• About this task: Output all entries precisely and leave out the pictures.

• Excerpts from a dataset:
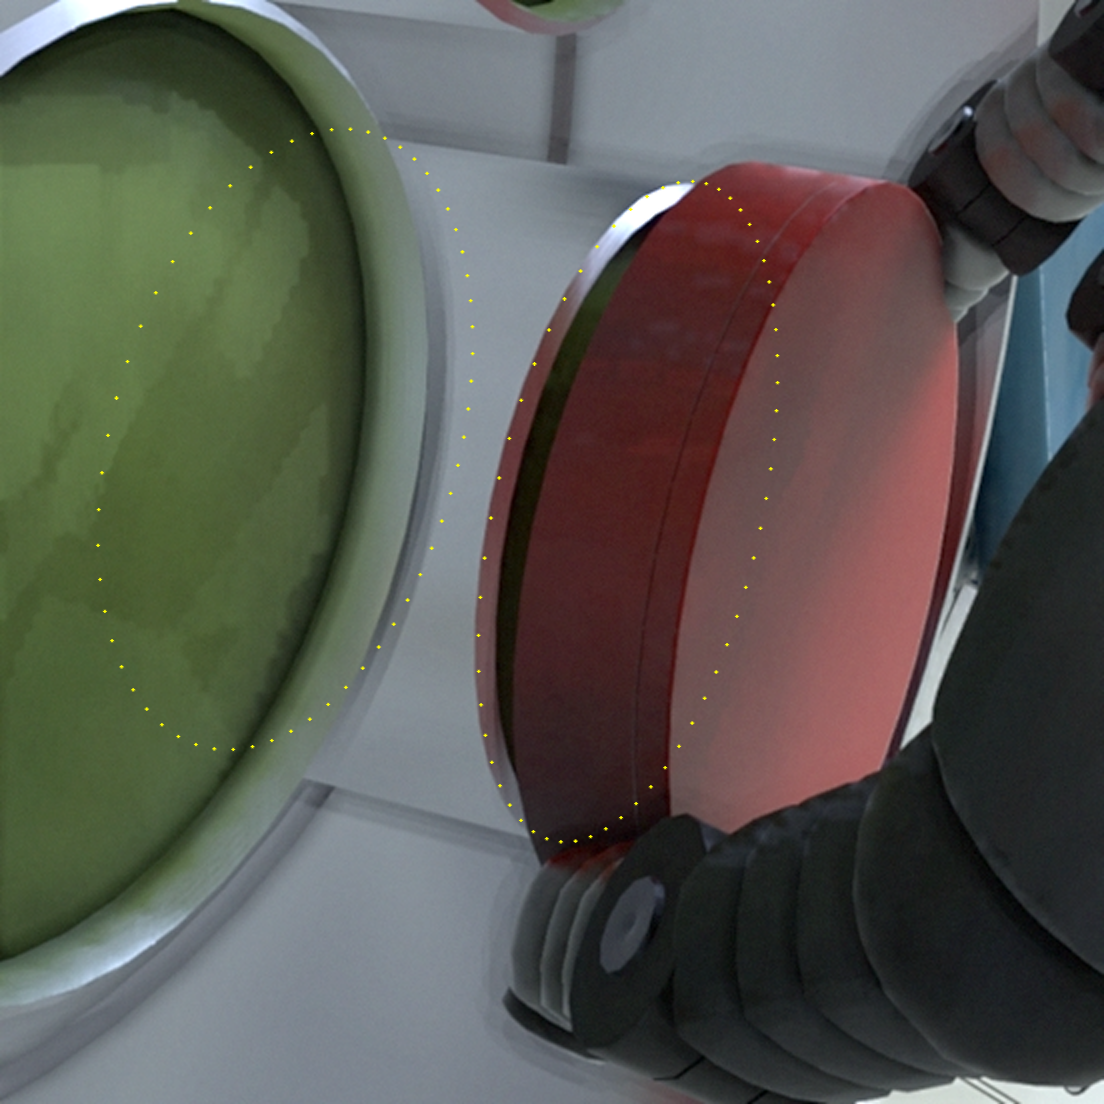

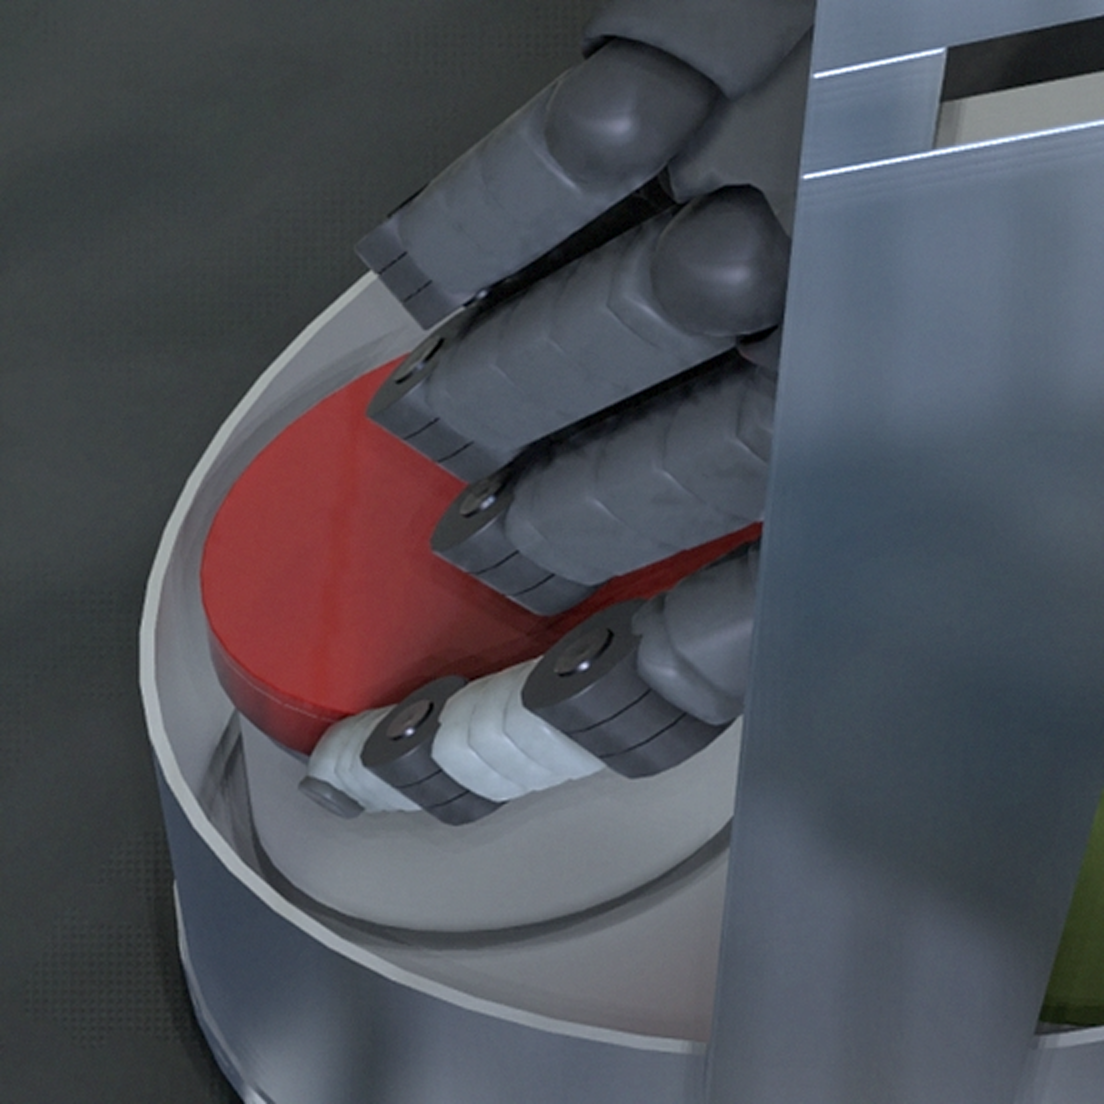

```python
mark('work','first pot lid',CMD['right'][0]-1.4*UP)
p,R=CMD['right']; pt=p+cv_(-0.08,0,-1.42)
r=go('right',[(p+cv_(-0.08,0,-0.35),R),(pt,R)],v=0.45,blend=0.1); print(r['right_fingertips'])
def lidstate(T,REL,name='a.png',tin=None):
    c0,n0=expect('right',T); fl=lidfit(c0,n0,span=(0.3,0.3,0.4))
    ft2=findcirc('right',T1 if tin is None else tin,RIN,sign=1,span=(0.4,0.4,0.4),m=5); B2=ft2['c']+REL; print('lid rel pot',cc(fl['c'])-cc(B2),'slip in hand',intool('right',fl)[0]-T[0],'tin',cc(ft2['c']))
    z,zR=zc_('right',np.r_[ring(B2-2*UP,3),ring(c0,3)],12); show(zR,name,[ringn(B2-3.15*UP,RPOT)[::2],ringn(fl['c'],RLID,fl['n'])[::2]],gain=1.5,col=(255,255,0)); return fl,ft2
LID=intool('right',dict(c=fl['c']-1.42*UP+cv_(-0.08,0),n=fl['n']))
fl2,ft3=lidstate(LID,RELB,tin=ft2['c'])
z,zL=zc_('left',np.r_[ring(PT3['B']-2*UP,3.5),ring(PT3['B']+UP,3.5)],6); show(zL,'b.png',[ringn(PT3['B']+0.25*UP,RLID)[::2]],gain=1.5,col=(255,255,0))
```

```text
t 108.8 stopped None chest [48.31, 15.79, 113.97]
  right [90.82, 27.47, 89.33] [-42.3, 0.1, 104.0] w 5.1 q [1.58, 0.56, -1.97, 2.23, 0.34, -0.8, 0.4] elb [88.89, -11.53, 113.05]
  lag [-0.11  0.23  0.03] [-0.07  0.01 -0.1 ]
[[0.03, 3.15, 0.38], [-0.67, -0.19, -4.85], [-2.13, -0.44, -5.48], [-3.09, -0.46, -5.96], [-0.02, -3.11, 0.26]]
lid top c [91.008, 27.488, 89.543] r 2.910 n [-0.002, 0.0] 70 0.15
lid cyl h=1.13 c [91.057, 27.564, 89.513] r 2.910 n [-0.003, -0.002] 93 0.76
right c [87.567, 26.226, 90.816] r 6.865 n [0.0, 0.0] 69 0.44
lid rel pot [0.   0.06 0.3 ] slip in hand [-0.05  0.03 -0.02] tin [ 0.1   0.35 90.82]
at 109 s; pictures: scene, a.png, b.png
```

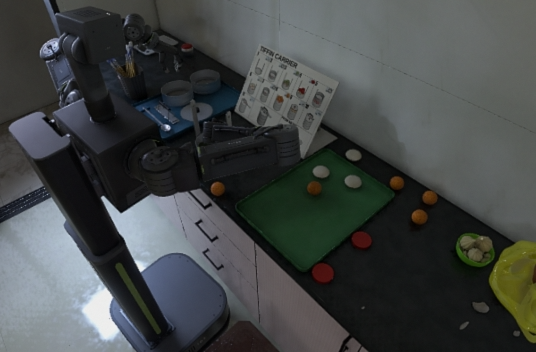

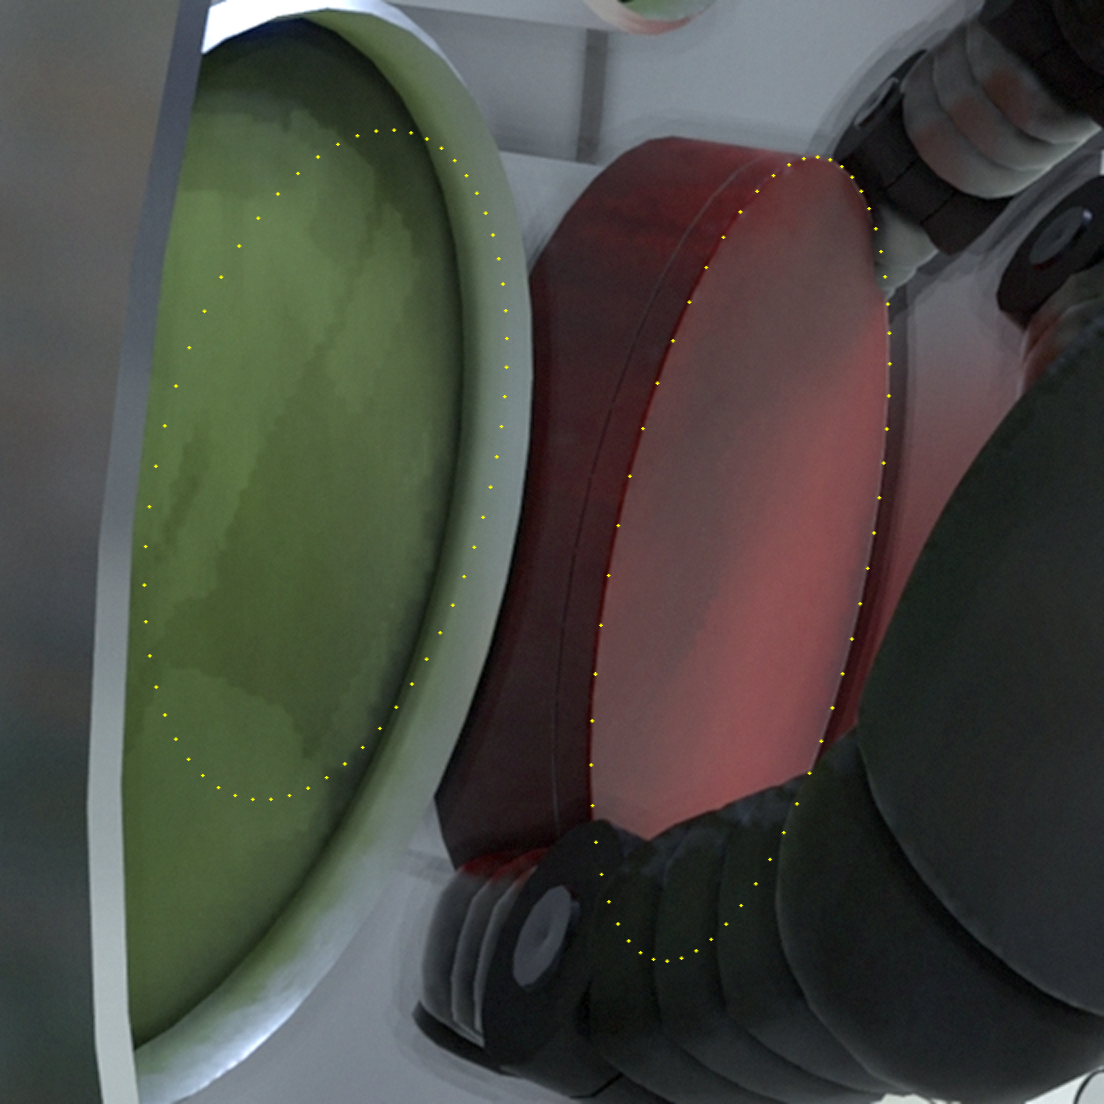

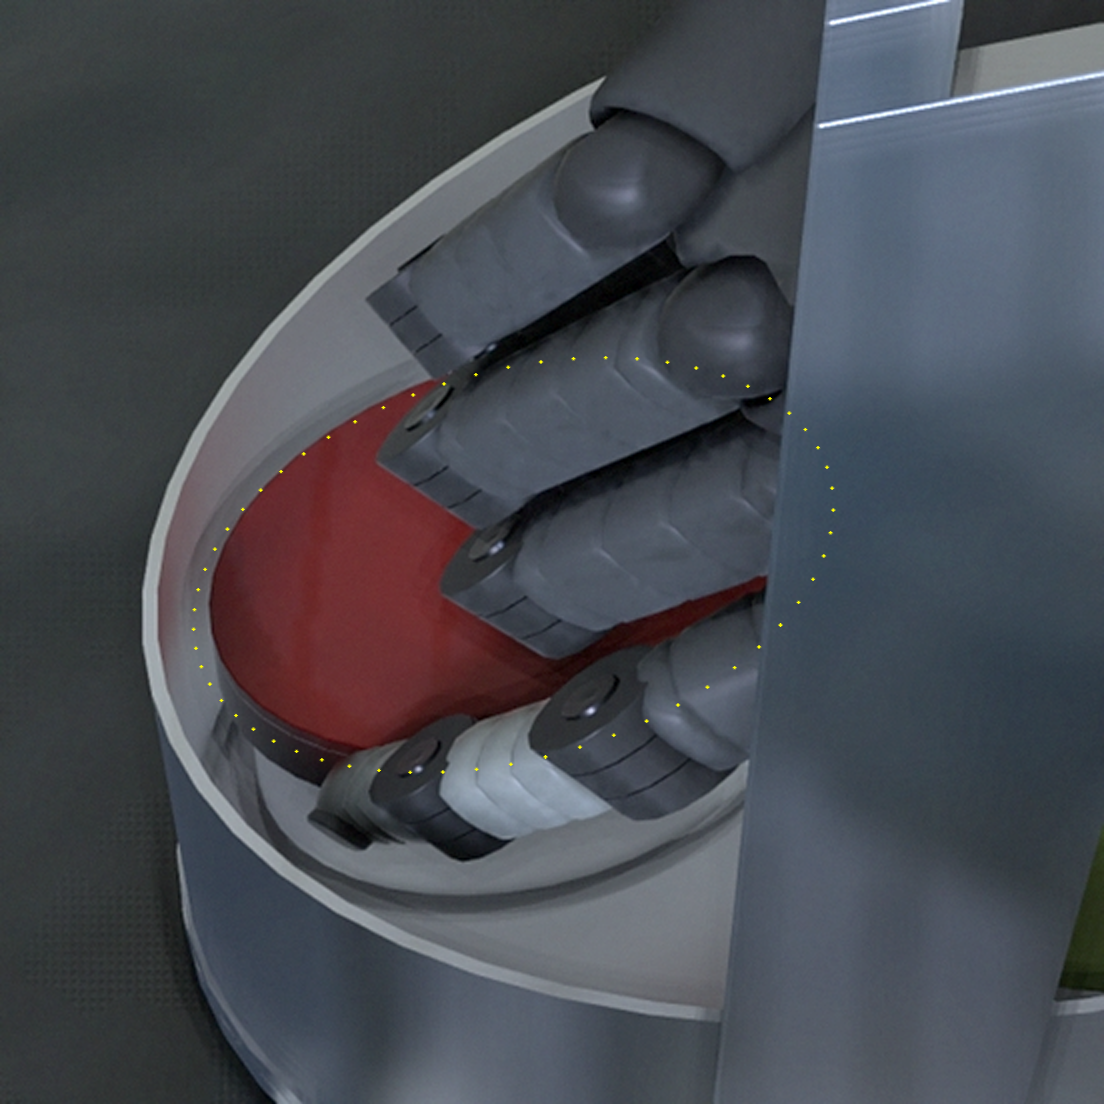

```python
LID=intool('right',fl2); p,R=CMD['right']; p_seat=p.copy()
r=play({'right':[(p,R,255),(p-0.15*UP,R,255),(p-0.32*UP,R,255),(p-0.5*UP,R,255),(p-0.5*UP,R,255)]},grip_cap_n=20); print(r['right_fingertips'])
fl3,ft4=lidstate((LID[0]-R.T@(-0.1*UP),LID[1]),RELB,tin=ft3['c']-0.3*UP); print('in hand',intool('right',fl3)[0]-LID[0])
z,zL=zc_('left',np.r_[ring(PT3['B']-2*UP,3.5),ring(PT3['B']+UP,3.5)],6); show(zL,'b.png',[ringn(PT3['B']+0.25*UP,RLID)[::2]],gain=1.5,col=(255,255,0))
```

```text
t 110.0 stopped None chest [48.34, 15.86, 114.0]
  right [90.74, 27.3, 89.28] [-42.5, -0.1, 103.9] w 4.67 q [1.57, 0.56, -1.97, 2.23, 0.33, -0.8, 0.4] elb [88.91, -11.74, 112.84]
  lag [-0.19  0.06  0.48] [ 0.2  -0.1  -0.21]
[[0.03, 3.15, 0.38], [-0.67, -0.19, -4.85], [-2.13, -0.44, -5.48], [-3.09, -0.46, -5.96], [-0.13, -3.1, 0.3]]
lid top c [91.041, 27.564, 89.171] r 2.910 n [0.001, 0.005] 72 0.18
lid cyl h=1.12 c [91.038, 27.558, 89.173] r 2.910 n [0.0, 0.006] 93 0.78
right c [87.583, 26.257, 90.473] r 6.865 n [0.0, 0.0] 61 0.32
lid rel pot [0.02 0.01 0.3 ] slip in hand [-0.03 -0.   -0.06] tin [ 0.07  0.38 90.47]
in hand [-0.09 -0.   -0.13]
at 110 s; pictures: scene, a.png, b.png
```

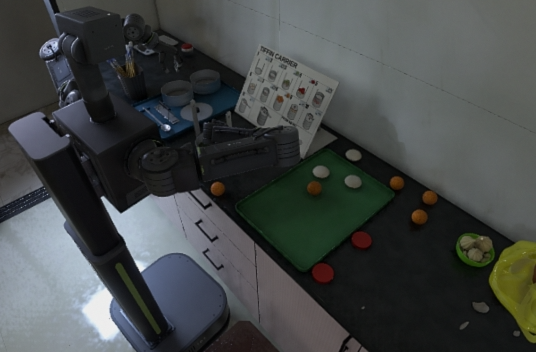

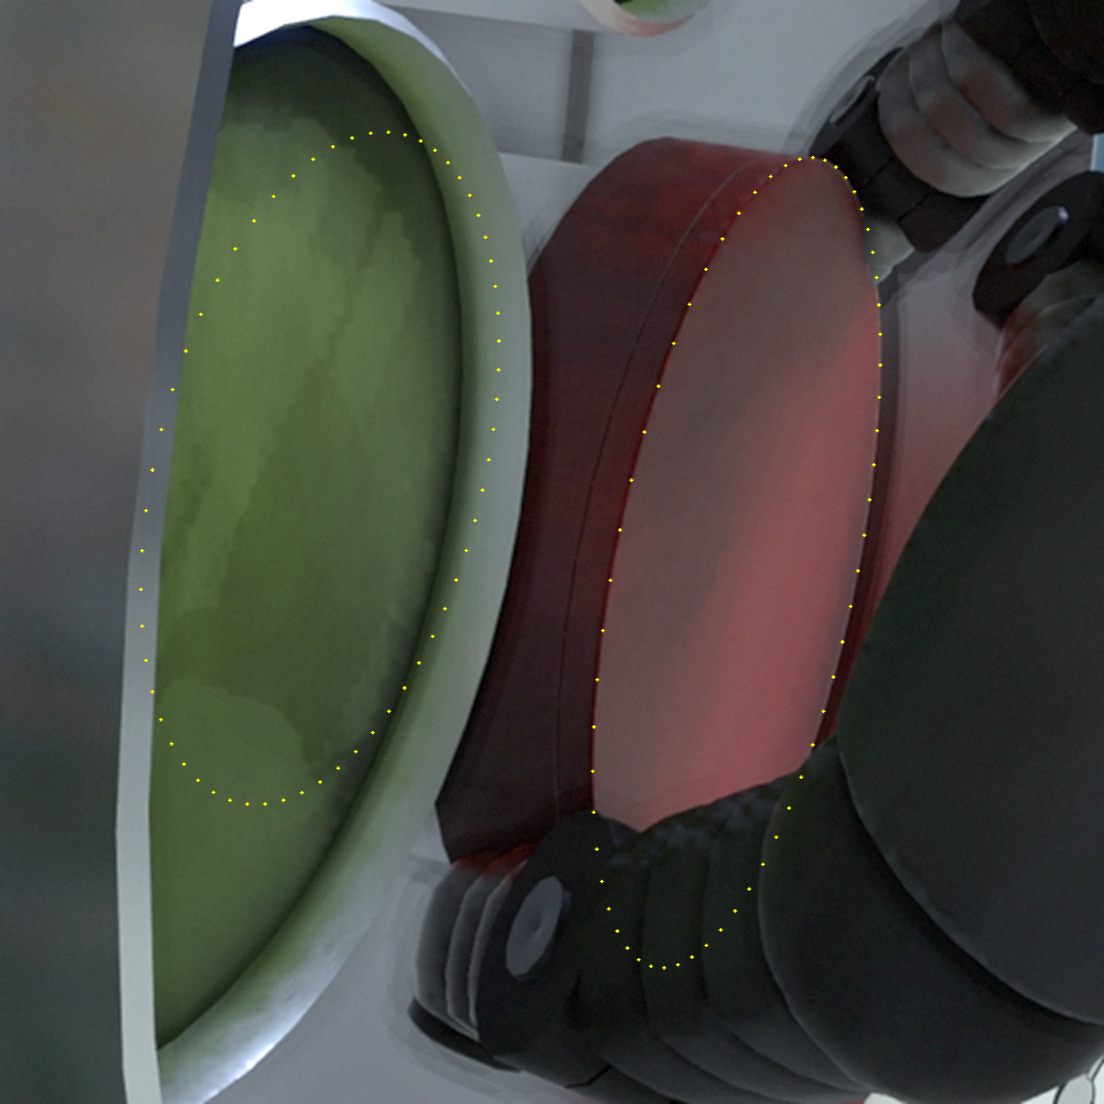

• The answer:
```python
mark('work','first pot lid',CMD['right'][0]-1.4*UP)
p,R=CMD['right']; pt=p+cv_(-0.08,0,-1.42)
r=go('right',[(p+cv_(-0.08,0,-0.35),R),(pt,R)],v=0.45,blend=0.1); print(r['right_fingertips'])
def lidstate(T,REL,name='a.png',tin=None):
    c0,n0=expect('right',T); fl=lidfit(c0,n0,span=(0.3,0.3,0.4))
    ft2=findcirc('right',T1 if tin is None else tin,RIN,sign=1,span=(0.4,0.4,0.4),m=5); B2=ft2['c']+REL; print('lid rel pot',cc(fl['c'])-cc(B2),'slip in hand',intool('right',fl)[0]-T[0],'tin',cc(ft2['c']))
    z,zR=zc_('right',np.r_[ring(B2-2*UP,3),ring(c0,3)],12); show(zR,name,[ringn(B2-3.15*UP,RPOT)[::2],ringn(fl['c'],RLID,fl['n'])[::2]],gain=1.5,col=(255,255,0)); return fl,ft2
LID=intool('right',dict(c=fl['c']-1.42*UP+cv_(-0.08,0),n=fl['n']))
fl2,ft3=lidstate(LID,RELB,tin=ft2['c'])
z,zL=zc_('left',np.r_[ring(PT3['B']-2*UP,3.5),ring(PT3['B']+UP,3.5)],6); show(zL,'b.png',[ringn(PT3['B']+0.25*UP,RLID)[::2]],gain=1.5,col=(255,255,0))
```

```text
t 108.8 stopped None chest [48.31, 15.79, 113.97]
  right [90.82, 27.47, 89.33] [-42.3, 0.1, 104.0] w 5.1 q [1.58, 0.56, -1.97, 2.23, 0.34, -0.8, 0.4] elb [88.89, -11.53, 113.05]
  lag [-0.11  0.23  0.03] [-0.07  0.01 -0.1 ]
[[0.03, 3.15, 0.38], [-0.67, -0.19, -4.85], [-2.13, -0.44, -5.48], [-3.09, -0.46, -5.96], [-0.02, -3.11, 0.26]]
lid top c [91.008, 27.488, 89.543] r 2.910 n [-0.002, 0.0] 70 0.15
lid cyl h=1.13 c [91.057, 27.564, 89.513] r 2.910 n [-0.003, -0.002] 93 0.76
right c [87.567, 26.226, 90.816] r 6.865 n [0.0, 0.0] 69 0.44
lid rel pot [0.   0.06 0.3 ] slip in hand [-0.05  0.03 -0.02] tin [ 0.1   0.35 90.82]
at 109 s; pictures: scene, a.png, b.png
```




```python
LID=intool('right',fl2); p,R=CMD['right']; p_seat=p.copy()
r=play({'right':[(p,R,255),(p-0.15*UP,R,255),(p-0.32*UP,R,255),(p-0.5*UP,R,255),(p-0.5*UP,R,255)]},grip_cap_n=20); print(r['right_fingertips'])
fl3,ft4=lidstate((LID[0]-R.T@(-0.1*UP),LID[1]),RELB,tin=ft3['c']-0.3*UP); print('in hand',intool('right',fl3)[0]-LID[0])
z,zL=zc_('left',np.r_[ring(PT3['B']-2*UP,3.5),ring(PT3['B']+UP,3.5)],6); show(zL,'b.png',[ringn(PT3['B']+0.25*UP,RLID)[::2]],gain=1.5,col=(255,255,0))
```

```text
t 110.0 stopped None chest [48.34, 15.86, 114.0]
  right [90.74, 27.3, 89.28] [-42.5, -0.1, 103.9] w 4.67 q [1.57, 0.56, -1.97, 2.23, 0.33, -0.8, 0.4] elb [88.91, -11.74, 112.84]
  lag [-0.19  0.06  0.48] [ 0.2  -0.1  -0.21]
[[0.03, 3.15, 0.38], [-0.67, -0.19, -4.85], [-2.13, -0.44, -5.48], [-3.09, -0.46, -5.96], [-0.13, -3.1, 0.3]]
lid top c [91.041, 27.564, 89.171] r 2.910 n [0.001, 0.005] 72 0.18
lid cyl h=1.12 c [91.038, 27.558, 89.173] r 2.910 n [0.0, 0.006] 93 0.78
right c [87.583, 26.257, 90.473] r 6.865 n [0.0, 0.0] 61 0.32
lid rel pot [0.02 0.01 0.3 ] slip in hand [-0.03 -0.   -0.06] tin [ 0.07  0.38 90.47]
in hand [-0.09 -0.   -0.13]
at 110 s; pictures: scene, a.png, b.png
```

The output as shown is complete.